Our patient had positive results for MPO-ANCA with marked proteinuria and hypoalbuminemia. His renal biopsy revealed crescents and thick GBM with subepithelial spikes along with IgG deposition on IF staining. These findings favored diagnosis of MPO-ANCA-associated GN with MN. Coexistence of ANCA-GN with MN is very rare (1, 4-7). Hanamura et al. reported six patients with MPO-ANCA-associated GN with MN (8). Surindran et al. detected coexistence of anti-phospholipase A2 receptor antibody (PLA2R)-positive MN and ANCA-GN (9). Ram et al. reported MN superimposed on Churg-Strauss syndrome (10). The combination of anti GBM-GN and MN are also reported (11, 12).
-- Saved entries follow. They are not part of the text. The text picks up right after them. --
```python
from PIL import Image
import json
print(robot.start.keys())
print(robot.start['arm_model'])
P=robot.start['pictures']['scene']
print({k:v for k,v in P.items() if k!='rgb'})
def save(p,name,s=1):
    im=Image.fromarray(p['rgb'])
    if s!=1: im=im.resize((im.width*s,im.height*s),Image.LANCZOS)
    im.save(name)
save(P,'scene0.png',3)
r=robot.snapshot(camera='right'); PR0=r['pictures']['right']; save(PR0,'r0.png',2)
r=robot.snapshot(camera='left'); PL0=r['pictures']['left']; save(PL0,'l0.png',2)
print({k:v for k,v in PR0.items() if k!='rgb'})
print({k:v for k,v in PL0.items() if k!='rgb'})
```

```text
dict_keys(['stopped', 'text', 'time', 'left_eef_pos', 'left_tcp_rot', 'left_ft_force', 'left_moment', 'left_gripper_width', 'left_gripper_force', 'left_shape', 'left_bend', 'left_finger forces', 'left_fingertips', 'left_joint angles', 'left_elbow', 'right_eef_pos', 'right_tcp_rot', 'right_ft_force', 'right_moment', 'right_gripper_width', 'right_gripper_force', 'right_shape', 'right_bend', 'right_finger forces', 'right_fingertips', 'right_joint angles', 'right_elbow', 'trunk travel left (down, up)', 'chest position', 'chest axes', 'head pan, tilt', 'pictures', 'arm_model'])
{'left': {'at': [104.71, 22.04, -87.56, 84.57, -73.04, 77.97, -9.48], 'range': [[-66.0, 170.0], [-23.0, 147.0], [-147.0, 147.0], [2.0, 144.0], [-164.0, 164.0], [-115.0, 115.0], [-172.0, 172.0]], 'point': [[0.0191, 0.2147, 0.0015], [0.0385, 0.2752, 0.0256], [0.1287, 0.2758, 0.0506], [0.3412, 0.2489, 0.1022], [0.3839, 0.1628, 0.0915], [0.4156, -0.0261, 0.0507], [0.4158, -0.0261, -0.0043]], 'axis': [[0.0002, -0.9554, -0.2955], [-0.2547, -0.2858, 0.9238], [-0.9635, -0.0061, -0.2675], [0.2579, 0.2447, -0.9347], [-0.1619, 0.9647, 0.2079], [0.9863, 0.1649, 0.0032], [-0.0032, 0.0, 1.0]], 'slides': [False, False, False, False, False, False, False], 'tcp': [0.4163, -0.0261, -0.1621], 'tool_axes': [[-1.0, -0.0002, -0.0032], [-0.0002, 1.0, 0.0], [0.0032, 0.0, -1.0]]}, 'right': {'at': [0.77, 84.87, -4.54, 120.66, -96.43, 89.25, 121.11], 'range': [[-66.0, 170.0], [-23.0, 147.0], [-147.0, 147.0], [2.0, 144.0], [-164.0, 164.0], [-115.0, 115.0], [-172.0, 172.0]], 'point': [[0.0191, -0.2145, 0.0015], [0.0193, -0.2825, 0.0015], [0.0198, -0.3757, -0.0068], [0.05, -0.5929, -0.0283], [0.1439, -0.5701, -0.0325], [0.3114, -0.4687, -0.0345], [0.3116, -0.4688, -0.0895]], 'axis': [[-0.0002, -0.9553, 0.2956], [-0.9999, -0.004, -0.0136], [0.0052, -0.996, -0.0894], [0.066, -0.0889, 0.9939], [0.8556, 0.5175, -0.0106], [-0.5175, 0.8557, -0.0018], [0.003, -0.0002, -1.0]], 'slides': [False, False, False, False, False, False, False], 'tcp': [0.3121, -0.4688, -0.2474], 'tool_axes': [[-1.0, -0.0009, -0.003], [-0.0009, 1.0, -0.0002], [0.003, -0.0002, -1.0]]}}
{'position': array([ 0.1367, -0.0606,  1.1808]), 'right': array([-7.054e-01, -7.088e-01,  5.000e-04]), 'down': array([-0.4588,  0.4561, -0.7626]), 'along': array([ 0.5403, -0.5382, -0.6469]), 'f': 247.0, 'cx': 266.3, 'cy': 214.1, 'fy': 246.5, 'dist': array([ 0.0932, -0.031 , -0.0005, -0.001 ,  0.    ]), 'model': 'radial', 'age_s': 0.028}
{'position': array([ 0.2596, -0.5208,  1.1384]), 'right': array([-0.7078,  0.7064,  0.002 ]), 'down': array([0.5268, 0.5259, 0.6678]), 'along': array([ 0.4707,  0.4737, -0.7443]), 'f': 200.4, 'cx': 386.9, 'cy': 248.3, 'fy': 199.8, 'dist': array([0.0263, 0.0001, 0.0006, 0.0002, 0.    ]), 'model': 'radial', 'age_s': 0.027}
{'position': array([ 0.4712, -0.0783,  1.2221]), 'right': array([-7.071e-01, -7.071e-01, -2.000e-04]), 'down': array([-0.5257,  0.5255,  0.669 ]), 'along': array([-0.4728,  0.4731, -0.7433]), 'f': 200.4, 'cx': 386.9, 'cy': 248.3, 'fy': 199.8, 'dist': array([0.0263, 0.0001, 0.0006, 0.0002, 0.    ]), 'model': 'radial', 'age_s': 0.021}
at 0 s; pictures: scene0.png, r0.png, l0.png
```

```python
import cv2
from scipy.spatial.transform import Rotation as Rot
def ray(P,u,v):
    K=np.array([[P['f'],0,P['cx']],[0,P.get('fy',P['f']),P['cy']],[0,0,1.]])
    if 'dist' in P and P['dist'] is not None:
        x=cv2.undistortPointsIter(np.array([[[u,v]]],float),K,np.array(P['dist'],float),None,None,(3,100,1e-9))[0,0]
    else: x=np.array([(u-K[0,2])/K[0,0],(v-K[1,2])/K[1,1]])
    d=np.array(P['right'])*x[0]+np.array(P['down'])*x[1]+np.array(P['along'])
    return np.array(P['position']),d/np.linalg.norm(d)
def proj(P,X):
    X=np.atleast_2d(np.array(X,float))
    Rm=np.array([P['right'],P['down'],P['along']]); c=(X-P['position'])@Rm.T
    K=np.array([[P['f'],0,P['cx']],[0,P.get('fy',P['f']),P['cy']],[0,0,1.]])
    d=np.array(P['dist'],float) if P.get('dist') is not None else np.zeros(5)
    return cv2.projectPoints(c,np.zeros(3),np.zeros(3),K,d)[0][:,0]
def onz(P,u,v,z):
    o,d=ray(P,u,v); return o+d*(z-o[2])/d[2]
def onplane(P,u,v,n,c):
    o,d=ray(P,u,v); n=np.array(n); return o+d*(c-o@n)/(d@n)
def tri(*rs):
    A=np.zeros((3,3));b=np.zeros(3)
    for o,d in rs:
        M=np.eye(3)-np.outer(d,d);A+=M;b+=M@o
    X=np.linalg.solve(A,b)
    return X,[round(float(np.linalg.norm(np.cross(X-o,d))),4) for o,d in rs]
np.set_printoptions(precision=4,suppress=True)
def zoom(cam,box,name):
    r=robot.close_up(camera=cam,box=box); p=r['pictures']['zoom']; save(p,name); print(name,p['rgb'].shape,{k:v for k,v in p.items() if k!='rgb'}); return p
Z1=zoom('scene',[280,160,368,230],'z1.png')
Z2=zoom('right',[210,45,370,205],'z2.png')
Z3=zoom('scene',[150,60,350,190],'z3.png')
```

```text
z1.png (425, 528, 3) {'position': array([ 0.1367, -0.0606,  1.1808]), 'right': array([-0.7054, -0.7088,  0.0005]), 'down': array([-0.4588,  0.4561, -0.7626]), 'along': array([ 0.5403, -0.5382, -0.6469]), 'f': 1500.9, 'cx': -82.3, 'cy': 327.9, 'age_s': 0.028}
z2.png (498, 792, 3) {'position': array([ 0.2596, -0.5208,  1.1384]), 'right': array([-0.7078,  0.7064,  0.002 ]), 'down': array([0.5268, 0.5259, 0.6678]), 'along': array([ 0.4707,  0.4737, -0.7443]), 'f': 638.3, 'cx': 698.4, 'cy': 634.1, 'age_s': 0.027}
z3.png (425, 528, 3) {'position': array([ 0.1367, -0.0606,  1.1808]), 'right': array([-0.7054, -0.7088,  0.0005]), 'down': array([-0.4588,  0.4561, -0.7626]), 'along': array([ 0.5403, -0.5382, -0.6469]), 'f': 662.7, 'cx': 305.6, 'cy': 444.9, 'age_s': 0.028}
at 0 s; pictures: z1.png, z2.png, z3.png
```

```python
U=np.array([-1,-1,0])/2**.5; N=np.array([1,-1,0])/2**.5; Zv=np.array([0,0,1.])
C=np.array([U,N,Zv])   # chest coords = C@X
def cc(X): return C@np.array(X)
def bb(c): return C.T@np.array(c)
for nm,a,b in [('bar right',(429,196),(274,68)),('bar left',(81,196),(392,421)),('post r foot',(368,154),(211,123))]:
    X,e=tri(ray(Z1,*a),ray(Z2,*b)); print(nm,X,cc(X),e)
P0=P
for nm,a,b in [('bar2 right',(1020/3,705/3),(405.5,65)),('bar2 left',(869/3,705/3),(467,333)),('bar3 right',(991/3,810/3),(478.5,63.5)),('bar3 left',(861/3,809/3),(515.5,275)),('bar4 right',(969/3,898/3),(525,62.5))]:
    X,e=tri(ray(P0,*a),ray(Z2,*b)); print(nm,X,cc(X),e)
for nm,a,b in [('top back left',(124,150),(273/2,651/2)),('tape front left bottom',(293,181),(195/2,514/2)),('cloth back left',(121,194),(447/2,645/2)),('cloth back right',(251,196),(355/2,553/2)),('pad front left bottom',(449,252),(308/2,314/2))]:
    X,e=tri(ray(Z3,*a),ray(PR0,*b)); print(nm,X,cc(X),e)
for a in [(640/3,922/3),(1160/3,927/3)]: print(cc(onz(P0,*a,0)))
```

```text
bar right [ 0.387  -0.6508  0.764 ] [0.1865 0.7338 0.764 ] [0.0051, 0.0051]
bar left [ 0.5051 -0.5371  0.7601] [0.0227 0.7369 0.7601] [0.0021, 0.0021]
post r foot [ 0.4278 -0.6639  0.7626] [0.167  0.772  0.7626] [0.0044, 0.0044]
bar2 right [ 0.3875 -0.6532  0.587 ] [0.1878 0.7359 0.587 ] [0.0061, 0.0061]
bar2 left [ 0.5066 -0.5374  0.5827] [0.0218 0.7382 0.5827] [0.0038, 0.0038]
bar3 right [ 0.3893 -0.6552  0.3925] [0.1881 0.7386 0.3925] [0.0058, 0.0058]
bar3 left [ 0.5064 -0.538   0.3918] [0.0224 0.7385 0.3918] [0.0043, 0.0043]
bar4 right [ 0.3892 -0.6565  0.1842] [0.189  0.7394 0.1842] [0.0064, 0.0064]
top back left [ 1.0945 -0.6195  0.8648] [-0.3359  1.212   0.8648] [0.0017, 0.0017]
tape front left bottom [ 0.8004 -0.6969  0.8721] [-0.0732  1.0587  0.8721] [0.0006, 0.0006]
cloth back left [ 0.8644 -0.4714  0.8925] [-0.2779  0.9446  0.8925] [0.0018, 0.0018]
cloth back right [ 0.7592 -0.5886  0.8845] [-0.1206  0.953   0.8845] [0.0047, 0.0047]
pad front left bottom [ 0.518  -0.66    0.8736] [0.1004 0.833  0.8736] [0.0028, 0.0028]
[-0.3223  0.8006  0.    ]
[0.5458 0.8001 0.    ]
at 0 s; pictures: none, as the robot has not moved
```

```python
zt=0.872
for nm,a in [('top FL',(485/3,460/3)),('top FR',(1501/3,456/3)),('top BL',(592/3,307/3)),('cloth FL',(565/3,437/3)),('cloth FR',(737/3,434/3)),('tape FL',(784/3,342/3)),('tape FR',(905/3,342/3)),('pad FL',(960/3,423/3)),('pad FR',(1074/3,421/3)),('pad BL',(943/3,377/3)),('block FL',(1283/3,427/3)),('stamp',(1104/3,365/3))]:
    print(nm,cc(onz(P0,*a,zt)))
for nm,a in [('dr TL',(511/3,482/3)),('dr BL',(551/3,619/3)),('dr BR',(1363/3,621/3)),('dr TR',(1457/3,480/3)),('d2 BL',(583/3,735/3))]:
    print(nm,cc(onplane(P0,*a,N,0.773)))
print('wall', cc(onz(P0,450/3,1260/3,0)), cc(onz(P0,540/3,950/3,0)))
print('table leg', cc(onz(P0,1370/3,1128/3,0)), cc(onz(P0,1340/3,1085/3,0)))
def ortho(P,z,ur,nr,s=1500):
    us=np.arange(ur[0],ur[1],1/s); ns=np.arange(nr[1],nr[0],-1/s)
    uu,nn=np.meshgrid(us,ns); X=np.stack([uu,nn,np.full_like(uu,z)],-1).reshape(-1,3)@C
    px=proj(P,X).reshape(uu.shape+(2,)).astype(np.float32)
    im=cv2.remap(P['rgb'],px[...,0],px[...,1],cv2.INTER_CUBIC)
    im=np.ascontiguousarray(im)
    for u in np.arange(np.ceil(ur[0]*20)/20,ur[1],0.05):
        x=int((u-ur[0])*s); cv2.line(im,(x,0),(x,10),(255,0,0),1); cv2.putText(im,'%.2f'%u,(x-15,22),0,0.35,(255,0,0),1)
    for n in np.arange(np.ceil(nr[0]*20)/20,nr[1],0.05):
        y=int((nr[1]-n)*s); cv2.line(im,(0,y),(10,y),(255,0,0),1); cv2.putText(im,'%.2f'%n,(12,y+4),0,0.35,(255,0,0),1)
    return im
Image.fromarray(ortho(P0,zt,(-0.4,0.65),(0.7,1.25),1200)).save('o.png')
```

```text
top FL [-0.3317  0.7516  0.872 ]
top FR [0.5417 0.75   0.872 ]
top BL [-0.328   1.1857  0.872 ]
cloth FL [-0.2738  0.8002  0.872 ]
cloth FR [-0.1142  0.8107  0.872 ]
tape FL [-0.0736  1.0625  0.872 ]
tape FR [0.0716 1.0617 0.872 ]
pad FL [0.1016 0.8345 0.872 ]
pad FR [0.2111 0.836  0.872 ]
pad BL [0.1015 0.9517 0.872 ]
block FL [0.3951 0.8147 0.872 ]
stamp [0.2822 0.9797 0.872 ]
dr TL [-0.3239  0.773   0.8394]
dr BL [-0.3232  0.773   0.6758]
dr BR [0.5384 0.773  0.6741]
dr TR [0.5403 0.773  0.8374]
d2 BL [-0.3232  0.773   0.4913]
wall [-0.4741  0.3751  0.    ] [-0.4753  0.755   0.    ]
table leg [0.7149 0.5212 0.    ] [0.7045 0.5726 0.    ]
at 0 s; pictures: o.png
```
Nasr et al. and Nayak et al. reported that MN preceded the development of anti GBM in 50% of cases (1, 13). Our patient was diagnosed as MPO-ANCA-associated GN with MN simultaneously. Morizane et al. have reported a case of MPO-ANCA-associated GN, which was superimposed on type-3 MPGN. They found subepithelial and subendothelial deposit favoring type-3 MPGN (14).

MN can be classified into primary and secondary forms according to IgG subclass. In primary MN, IgG4 is positive and in secondary MN, IgG1 and igG4. Suwabe et al. speculated that MPO-ANCA-associated GN might cause secondary MN as both IgG1 and igG4 were present in their case (4). The membranous lupus nephritis (LN) with focal or diffuse LN may have crescents with MN. Such mixed patterns of LN have endocapillary proliferation and concomitant subendothelial immune deposits with full-house staining by IF. Our patient did not reveal these features and he had negative serologic lupus markers. The etiopathogenesis of MN and ANCA-associated GN are distinct. Nasr et al. reviewed kidney biopsies from January 2000 to February 2008 and concluded that coexistence of MN and ANCA-associated GN would be coincidental (1). The primary MN is associated with HLA-DQ1 and PLA2R, suggesting genetic predisposition (9, 15). ANCA-associated GN is also associated with environmental triggers such as drugs and infections (9).

Coexistence of MN with MPO-ANCA crescentic GN is very rare. When patient presents as rapidly progressive glomerulonephritis with marked proteinuria, further investigations to rule out possibility of MN with ANCA associated crescentic GN should be performed and the patient should be managed aggressively.